Check out The Deal Hunter with Ian Grant, which is making its debut on December 21 at 8:30 p.m. on Travel Channel. Locally produced and featuring local talent, it should be a big hit. My pal John Kitchener wrote, produced, and directed the pilot. He and I worked on an HGTV series for years together, and he is now with Edelman Productions. Ian Grant owns a shop in Minneapolis that sells beautiful and exotic artifacts from around the world. Several times a year, Ian hops on a plane and travels to remote places, such as the rainforests of Southern India or the mountains of Northern Thailand, in search of unusual objects.

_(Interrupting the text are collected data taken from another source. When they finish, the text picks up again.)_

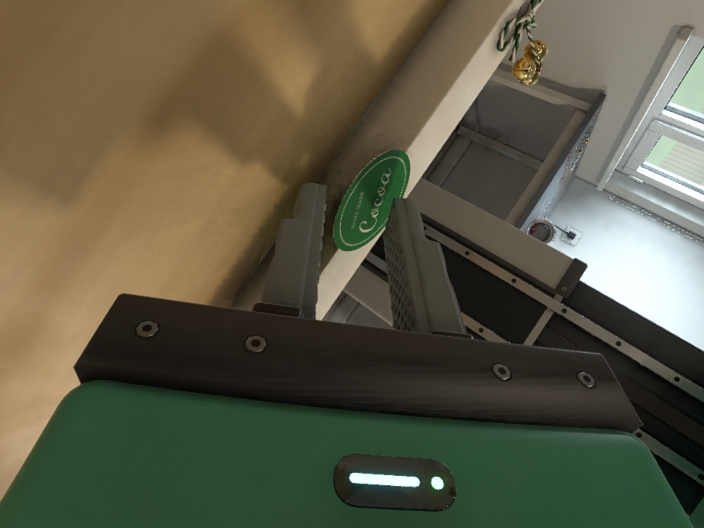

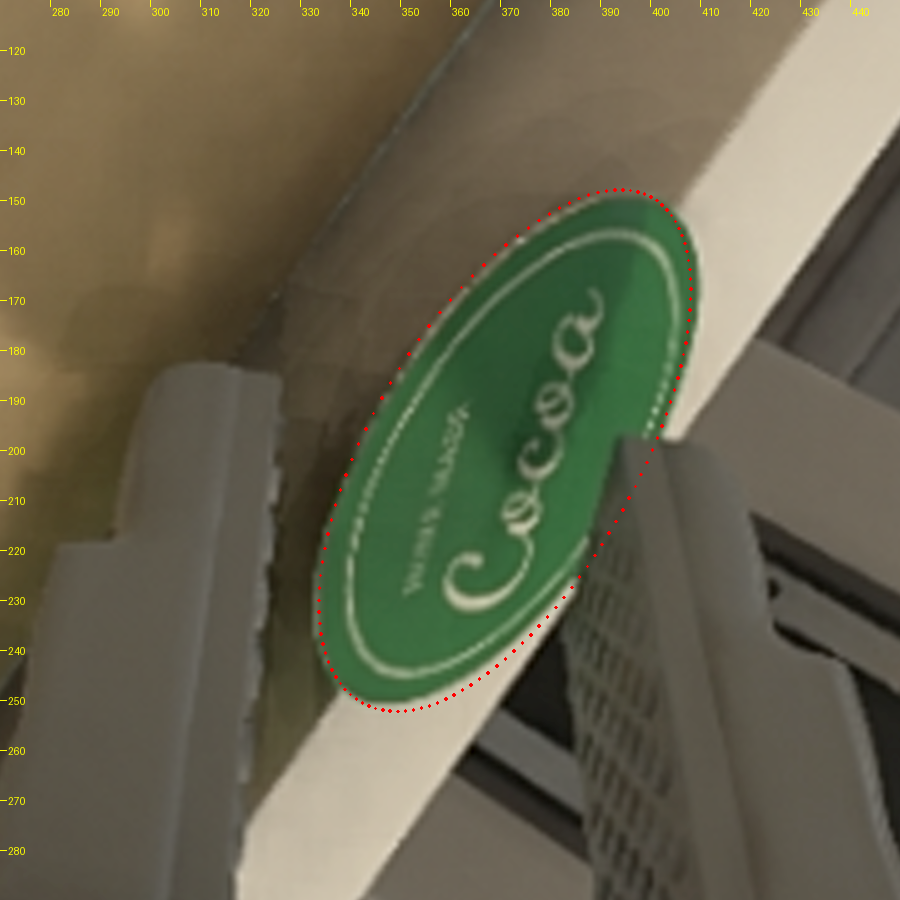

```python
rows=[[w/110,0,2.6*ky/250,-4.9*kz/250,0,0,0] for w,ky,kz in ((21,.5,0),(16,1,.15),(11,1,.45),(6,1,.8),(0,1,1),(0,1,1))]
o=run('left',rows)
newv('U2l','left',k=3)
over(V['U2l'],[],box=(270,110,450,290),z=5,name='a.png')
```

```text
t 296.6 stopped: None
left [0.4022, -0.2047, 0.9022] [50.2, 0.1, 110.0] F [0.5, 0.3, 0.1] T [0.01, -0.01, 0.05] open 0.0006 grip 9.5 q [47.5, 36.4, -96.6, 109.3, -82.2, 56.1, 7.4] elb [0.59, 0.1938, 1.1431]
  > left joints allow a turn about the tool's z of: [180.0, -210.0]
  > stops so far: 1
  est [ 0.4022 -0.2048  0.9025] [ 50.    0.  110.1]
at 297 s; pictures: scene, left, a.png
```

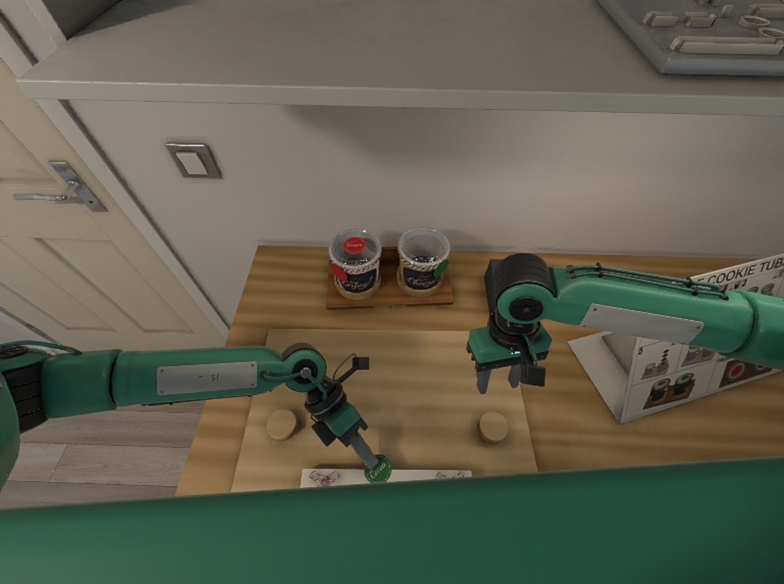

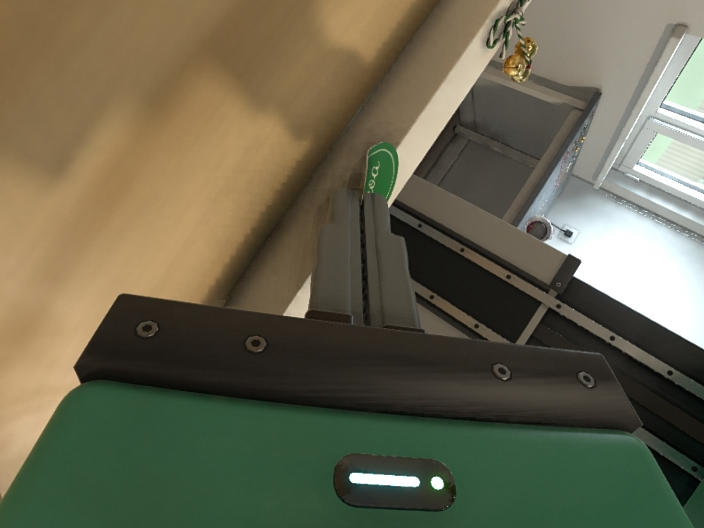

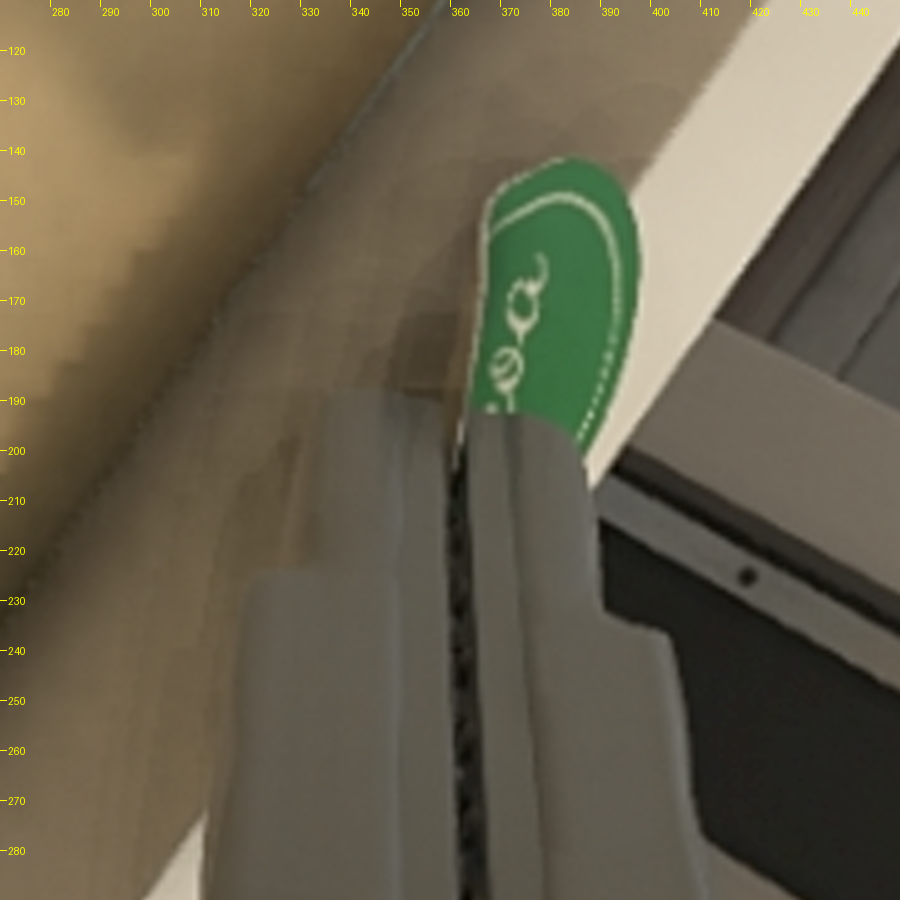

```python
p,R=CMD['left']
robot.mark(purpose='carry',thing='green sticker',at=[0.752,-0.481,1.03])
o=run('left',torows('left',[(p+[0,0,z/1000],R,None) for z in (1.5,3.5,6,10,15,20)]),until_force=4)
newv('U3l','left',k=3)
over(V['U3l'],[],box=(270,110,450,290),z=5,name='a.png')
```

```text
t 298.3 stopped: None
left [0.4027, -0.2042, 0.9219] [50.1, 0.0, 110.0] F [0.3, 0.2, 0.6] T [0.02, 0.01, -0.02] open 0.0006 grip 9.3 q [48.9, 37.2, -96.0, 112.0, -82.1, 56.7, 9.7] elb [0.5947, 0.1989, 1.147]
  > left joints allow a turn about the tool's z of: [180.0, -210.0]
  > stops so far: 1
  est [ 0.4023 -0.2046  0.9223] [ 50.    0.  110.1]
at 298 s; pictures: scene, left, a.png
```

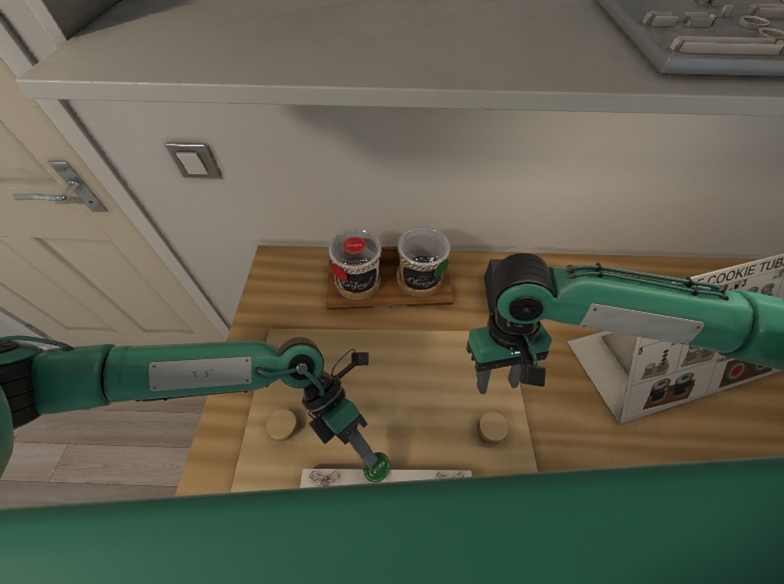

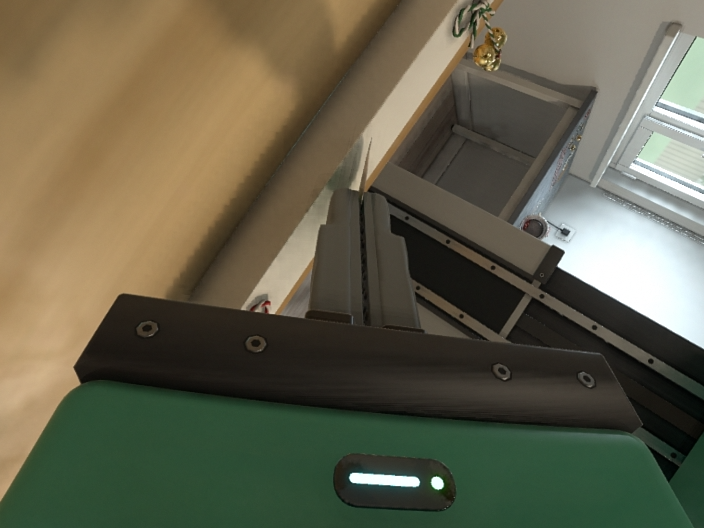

He then ships these remarkable finds back to the States and sells them to high-end shops and designers throughout the US and around the world.

The show follows Ian on his travels, revealing the best places in the world to find cool stuff, what to avoid, and how to get the best deals. The pilot was shot in NYC; check out the details.

The cool part is that Travel Channel is going to air their first ever "Pilot Week," which begins December 17. After each new show airs, they want people to log on to the Travel Channel website and vote for the shows they like best. Check out Deal Hunter and all the new shows next week, and vote for your faves. I, of course, have a vested interest in all this, so I’ll be voting also. It would be cool if Ian’s show was a big, fat smash and got put on my new night when my second season debuts in March.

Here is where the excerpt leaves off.